Outfoxing Fear: Folktales from Around the World Edited by Kathleen Ragan
Reviewed by Irina Reyn
2.10.07
The book begins with an indispensable introduction by Jack Zipes, German professor and arguably our most famous contemporary scholar of the folktale. Zipes illuminates the relevance and endurance of folktales, as well as their palliative or instructional qualities. “Each time a tale is retold, no matter how old it may be, it is retold to address the present, to provide advice, to illustrate an example, or to assuage one’s fear,” he writes. However, unlike happily-ever-after stories, the lessons in these international folktales are not handed to us in an obvious or heavy-handed way; as Zipes implies, they are meant to be extracted by the imaginative work and personal experience the reader brings to the story.
It is impossible to compare the folktales collected in these pages, because they are all so marvelously unique. Some tales pit creatures against one another in a contest of physical versus mental strength, others portray an unintelligent hero who escapes destruction by pure chance, while still others seem to offer no lessons at all. Fear operates differently in each story. In “The Boy Who Went in Search of Fear” (Germany), for example, a prince’s bravery is a result of his ignorance; he triumphs in every dangerous challenge because he doesn’t know how to be afraid. The Ukrainian tale, “The Lion Who Drowned in a Well,” on the other hand, is a story of literal outfoxing, where a fox tricks a lion into a well by telling him that his reflection is a rival for control of the forest.
The more intriguing folk tales are ones that handle fear obliquely. In “Girl Learns to Write By Practising [sic] on Frozen Pond,” (Icelandic-Canadian) a first-person narrator discovers her “first school” in the etching of her father’s name on a frozen-over lake with a stick. The danger of her endeavor informs this coming of age story but here, it is not handled explicitly. Similarly, the narrator of the African-American tale, “De White Man’s Prayer” pretends he is white because he is convinced that God only heeds the prayer of the white man. Here, too, the fear is implicit; if a man must pray in disguise, his life must be permeated by fear.
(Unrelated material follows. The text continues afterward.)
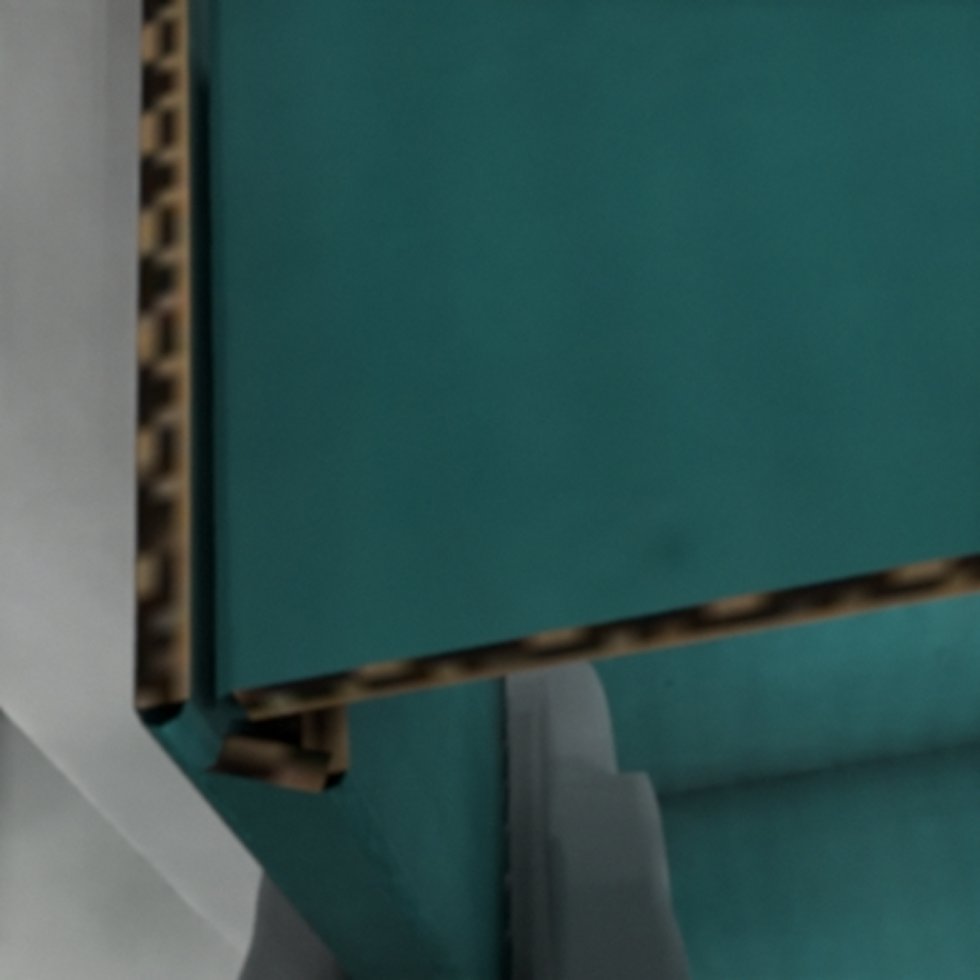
In “Magic to Overcome Anxiety: Turtledove Cannot Change Its Nature: What Turtledove Says,” (Dahomean People, Benin), a Turtledove requests a magic charm to help overcome her fear of humans. What she discovers, though, is that the charm simply doesn’t work. The story ends with the Turtledove’s heartbreaking song, “Fear is killing me/little by little.” In an even darker story, “There is Nothing Anywhere (That We Fear)” (Akan-Ashanti People, Ghana), a bird taunts two leopard children before murdering their parents, telling them, “Now you see you will not get any more meat to eat.”
Outfoxing Fear includes some dominant female characters. Readers who appreciated The Madwoman in the Attic: The Woman Writer and the Nineteenth Century Literary Imagination by Susan Gubar and Sandra Gilbert will enjoy Ragan’s interest in strong women. In the Irish tale “The Cakes of Oatmeal and Blood,” a young man announces that he will marry the girl who can fetch him his stick from the haunted graveyard. Surprisingly, the girl not only returns triumphant from this rather tasteless task but snags herself an even better groom in the process. In “The Story of the King and the Four Girls” (Punjab, India), a girl who manages to outwit the king becomes not only his wife but also a “confidential adviser in all his affairs, public as well as private.”
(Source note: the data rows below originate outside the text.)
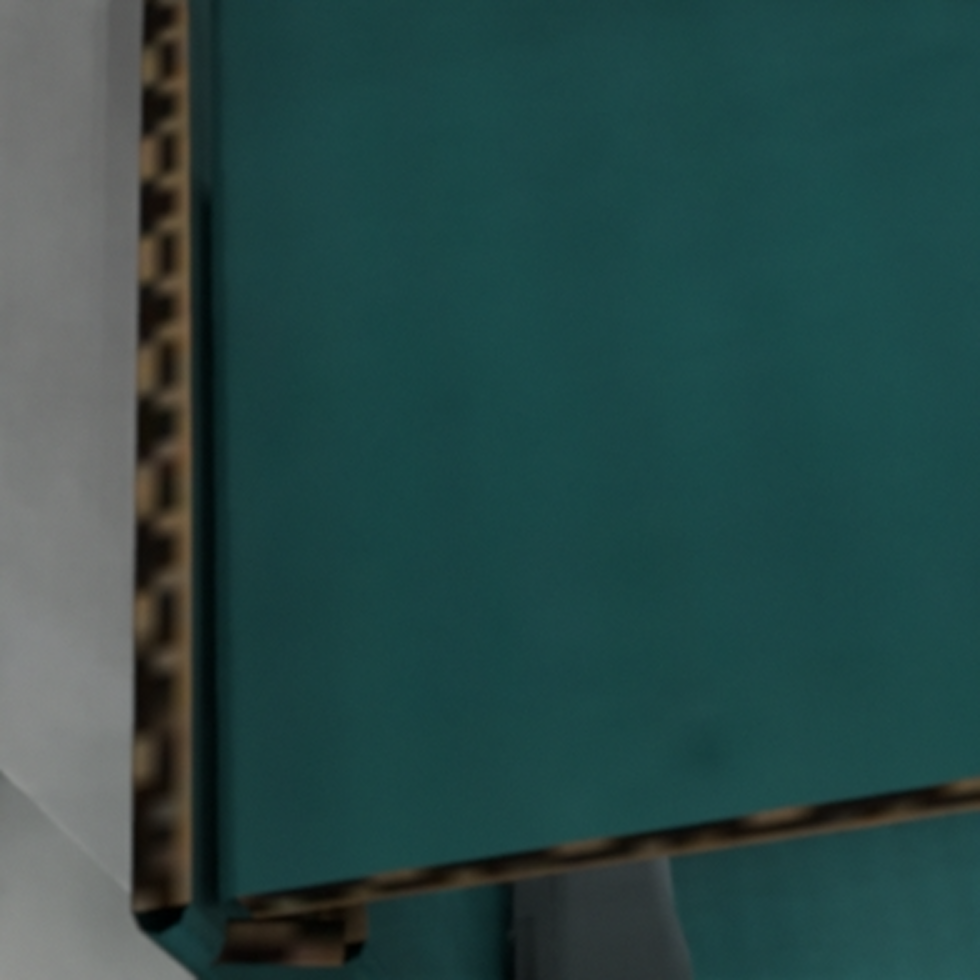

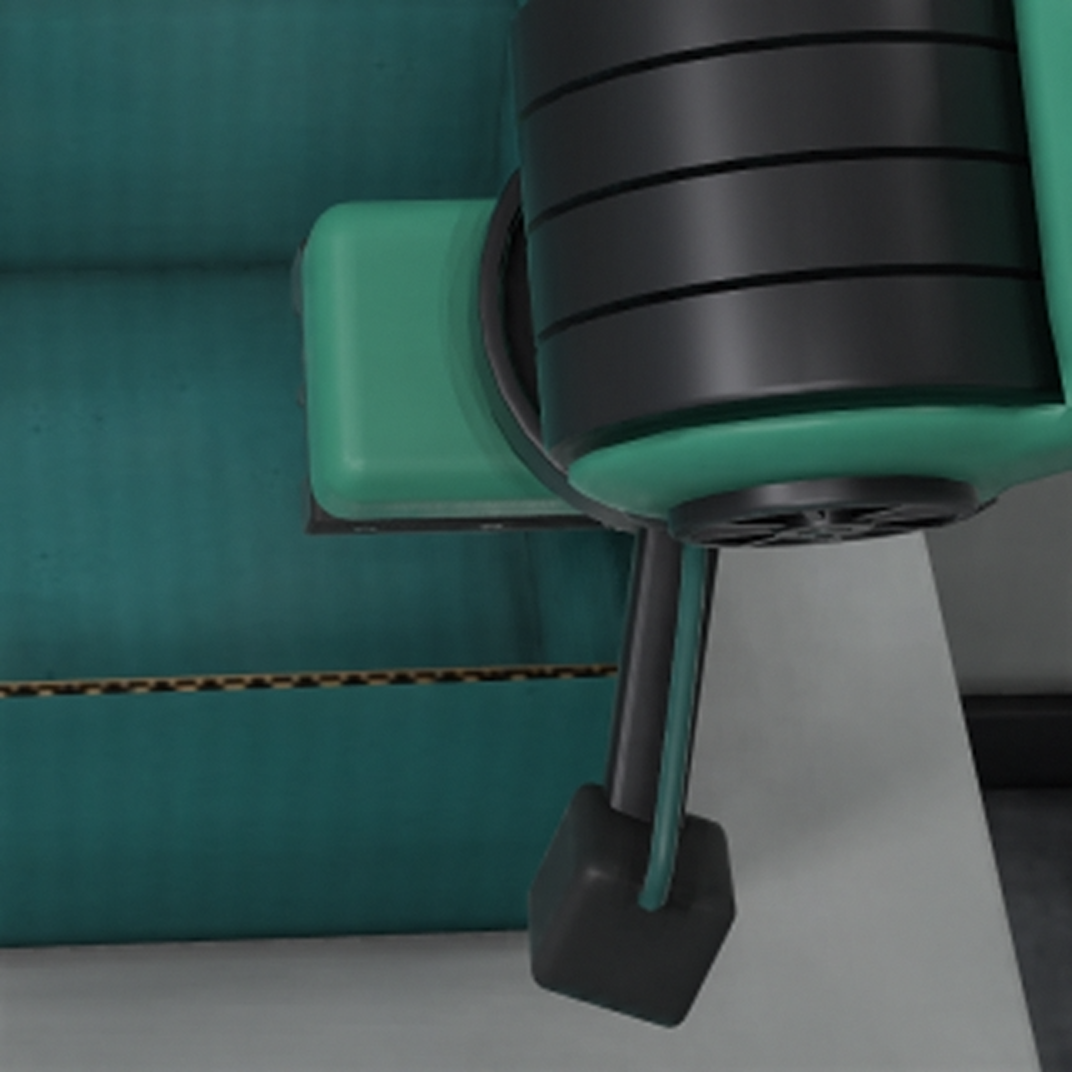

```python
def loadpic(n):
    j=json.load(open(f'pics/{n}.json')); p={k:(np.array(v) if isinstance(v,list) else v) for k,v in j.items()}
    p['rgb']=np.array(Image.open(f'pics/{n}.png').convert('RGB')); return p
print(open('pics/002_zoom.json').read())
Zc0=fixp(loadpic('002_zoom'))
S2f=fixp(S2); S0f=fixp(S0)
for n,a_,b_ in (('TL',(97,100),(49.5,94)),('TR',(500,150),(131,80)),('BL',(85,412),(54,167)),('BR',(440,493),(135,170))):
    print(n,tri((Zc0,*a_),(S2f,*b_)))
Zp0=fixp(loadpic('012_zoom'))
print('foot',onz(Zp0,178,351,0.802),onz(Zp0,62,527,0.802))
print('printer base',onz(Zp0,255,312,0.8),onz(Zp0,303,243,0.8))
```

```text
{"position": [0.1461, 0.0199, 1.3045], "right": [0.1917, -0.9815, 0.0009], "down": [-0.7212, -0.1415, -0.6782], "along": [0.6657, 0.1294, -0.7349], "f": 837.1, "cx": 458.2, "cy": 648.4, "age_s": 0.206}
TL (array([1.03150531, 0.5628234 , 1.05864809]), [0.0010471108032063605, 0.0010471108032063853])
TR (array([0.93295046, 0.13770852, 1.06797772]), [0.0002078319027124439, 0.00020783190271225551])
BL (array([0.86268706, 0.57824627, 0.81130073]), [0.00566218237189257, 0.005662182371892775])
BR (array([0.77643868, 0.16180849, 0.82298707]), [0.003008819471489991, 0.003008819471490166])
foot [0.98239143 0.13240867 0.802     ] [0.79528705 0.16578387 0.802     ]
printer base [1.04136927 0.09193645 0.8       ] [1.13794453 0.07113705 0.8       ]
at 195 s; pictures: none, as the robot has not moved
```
Ragan’s choices of stories are so nuanced and unerring, that it is surprising to find that her own contribution to the conversation of fear is neither as substantive nor as satisfying as Zipes’ introduction. She divides the tales according to her own groupings, such as “Building Stories,” “Serious Laughter,” and “The Nature of Fear.” Each section begins with her thoughts on fear and Ragan applies the situations in the fairy tales to her life as a mother, a writer and traveler. Whether Ragan is helping her daughter brave a first day of school in France, finding herself befuddled in a Tokyo language class, or simply coping with the world post 9/11, she finds guidance and comfort in the rereading of folktales. “After September 11, 2001, I watched my children build stories. I watched them solve and not solve and resolve their fear, and I wondered with regret where my own stories had gone.” Because Ragan’s personal reflections aren’t as absorbing as those of a scholar like Zipes, the collection may have been stronger if Ragan let the folktales speak for themselves.
We extract meaning from folktales’ simple plots and archetypal characters because they highlight universal emotions. Ragan’s Outfoxing Fear is a crucial addition to our bookshelf of folktales. While the stories do not necessarily help us overcome our fear, they help bring us together at a time when the world seems fractured. Despite our ideological divisions, we can all be transfixed by demons, princesses and witches. We can all be enchanted by oral narratives.